L'homme de 57 ans était chargé d'évaluer les risques liés au feu dans le foyer pour migrants des Tattes, à Vernier (GE). Mardi, devant le Tribunal de police de Genève, il a rejeté toute responsabilité dans l'incendie tragique qui avait éclaté, en novembre 2014, dans l'un des bâtiments du centre. Un résidant y avait perdu la vie.
Le Ministère public reproche notamment au prévenu, poursuivi entre autres pour homicide par négligence, de ne pas avoir organisé un exercice d'évacuation du bâtiment où l'incendie s'est produit, alors qu'il était en poste depuis 2011. Selon l'accusé, un exercice a bien eu lieu, mais pas sur l'ensemble du site.
La police s'y était opposée, car elle estimait qu'elle ne pouvait pas garantir la sécurité, a expliqué le prévenu, interrogé durant près de quatre heures par le président du tribunal Olivier Lutz. Les deux bâtiments qui abritaient des hommes célibataires ont été exclus du périmètre de l'exercice, a-t-il souligné.
Certains résidants étaient des personnes déboutées ou qui faisaient l'objet d'une non-entrée en matière. Il s'agit d'une population sur laquelle la loi n'a plus de prise, a noté l'accusé. Ces gens ont perdu tout espoir dans le domaine de l'asile et les forces de l'ordre craignaient "des débordements et des mouvements violents".
Une opération compliquée
Par ailleurs, a ajouté le prévenu, un exercice d'évacuation d'un site comme le foyer des Tattes requiert une grande préparation. Il faut aviser le voisinage, les transports publics, les pompiers, la police et même l'Office fédéral des routes (OFROU), car l'autoroute passe à proximité, a-t-il précisé.

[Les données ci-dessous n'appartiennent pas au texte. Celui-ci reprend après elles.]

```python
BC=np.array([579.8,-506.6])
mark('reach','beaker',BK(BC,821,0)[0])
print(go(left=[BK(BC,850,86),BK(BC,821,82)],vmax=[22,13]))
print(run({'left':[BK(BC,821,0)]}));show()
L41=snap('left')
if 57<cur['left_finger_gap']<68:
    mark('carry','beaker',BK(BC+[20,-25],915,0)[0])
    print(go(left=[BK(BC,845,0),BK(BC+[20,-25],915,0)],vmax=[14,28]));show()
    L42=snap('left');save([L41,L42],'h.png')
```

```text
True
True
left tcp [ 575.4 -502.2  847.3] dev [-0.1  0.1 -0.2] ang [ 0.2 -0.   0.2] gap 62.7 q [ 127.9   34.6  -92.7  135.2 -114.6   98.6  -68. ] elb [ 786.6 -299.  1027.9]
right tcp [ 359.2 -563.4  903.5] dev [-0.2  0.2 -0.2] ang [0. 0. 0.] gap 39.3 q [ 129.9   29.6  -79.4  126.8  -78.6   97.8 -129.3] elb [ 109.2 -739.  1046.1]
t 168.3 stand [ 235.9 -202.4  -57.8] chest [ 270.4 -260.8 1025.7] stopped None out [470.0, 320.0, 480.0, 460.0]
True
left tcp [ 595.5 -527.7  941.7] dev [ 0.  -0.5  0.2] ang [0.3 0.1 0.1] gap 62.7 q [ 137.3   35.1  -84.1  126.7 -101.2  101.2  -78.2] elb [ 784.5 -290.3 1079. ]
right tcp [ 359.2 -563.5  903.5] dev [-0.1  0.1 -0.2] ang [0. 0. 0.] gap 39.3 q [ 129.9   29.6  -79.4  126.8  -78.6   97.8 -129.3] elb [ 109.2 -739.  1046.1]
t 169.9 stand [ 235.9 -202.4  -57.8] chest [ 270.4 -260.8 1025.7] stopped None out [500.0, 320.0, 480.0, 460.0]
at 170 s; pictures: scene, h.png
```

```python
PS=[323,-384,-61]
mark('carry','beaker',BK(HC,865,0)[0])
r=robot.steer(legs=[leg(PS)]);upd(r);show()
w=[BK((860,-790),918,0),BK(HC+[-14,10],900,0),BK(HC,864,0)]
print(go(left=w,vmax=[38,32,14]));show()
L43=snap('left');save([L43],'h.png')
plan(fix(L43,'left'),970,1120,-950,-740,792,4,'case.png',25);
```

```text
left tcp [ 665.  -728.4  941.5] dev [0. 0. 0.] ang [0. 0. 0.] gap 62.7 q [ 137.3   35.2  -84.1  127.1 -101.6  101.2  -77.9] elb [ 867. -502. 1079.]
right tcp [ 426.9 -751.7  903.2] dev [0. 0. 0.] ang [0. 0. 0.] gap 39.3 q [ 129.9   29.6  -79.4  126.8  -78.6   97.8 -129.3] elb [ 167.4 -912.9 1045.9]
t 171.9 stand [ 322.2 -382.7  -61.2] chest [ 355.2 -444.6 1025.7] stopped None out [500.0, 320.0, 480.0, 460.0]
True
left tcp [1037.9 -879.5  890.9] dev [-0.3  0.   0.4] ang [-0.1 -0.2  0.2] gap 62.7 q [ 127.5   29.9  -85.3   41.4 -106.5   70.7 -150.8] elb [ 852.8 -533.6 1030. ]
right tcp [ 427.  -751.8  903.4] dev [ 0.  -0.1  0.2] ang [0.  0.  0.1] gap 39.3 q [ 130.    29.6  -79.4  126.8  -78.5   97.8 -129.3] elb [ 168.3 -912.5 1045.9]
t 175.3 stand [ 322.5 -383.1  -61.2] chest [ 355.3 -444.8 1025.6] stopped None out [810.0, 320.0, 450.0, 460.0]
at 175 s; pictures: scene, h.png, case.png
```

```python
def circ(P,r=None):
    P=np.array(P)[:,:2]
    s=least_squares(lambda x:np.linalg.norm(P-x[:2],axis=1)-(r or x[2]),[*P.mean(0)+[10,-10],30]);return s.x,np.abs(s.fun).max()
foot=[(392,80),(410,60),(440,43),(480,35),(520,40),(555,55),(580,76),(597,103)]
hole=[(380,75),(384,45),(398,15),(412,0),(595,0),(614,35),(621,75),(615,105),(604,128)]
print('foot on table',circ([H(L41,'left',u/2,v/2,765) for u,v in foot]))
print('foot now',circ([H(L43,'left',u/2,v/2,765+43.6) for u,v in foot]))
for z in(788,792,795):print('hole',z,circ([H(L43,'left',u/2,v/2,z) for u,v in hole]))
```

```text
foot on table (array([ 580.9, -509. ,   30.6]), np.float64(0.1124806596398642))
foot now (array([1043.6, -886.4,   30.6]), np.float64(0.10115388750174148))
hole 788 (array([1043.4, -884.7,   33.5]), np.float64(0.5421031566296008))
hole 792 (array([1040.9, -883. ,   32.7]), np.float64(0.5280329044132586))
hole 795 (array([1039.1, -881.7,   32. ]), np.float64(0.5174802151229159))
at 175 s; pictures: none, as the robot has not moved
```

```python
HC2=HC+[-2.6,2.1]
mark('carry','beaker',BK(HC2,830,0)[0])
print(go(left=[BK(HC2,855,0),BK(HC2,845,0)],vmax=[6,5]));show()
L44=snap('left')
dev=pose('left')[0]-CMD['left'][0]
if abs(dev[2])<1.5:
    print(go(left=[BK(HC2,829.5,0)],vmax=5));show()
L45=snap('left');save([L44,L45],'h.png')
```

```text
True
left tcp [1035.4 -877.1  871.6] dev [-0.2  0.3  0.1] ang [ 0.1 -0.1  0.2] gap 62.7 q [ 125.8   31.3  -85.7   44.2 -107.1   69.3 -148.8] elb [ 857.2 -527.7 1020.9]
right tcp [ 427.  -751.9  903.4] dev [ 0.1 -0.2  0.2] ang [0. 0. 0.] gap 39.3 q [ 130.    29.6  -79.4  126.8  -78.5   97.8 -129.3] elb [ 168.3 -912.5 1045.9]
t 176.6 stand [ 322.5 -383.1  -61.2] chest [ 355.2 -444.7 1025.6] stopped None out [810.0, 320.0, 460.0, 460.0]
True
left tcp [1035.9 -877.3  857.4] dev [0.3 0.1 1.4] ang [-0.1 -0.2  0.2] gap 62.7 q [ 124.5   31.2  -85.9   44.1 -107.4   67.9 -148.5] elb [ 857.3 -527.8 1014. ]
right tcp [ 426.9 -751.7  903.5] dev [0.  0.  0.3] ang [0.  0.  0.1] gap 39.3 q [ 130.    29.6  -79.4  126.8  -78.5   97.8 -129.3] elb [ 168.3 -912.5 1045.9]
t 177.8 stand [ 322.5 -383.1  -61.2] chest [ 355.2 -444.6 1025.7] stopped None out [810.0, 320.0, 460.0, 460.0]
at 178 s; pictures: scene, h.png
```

Pour les Tattes, il a fallu réécrire trois fois le scénario, a ajouté le prévenu. De plus, selon lui, les personnes sont généralement de passage dans ce foyer. "Il y a beaucoup de roulement". Il n'est pas sûr qu'un exercice d'évacuation conçu à l'avance soit adapté aux résidants présents sur le site au moment T.
Règles communiquées
Le prévenu a aussi indiqué que les règles du foyer étaient communiquées aux résidants à leur arrivée. En outre, des affichettes placardées à divers endroits du foyer rappelaient les consignes. Ces affichettes avaient même été recouvertes de plexiglas afin d'éviter les dégradations.
Parmi les règles figure notamment l'interdiction pour les résidants de cuisiner et de fumer dans les chambres. Devant le juge, l'accusé a noté qu'à l'époque, les confiscations d'appareils étaient presque quotidiennes. Quant à l'interdiction de fumer dans les chambres, la règle était "quasiment impossible à faire respecter".
Outre cet ancien responsable incendie, quatre autres personnes sont jugées pour le drame du foyer des Tattes, deux agents de sécurité et deux anciens occupants du centre. Un résidant était mort asphyxié lors de l'incendie. D'autres personnes, paniquées, avaient sauté par les fenêtres, se blessant gravement pour certaines.
Le procès est programmé jusqu'à jeudi. Mercredi, la première procureure Anne-Laure Huber doit présenter ses réquisitions, suivie des plaidoiries des avocats.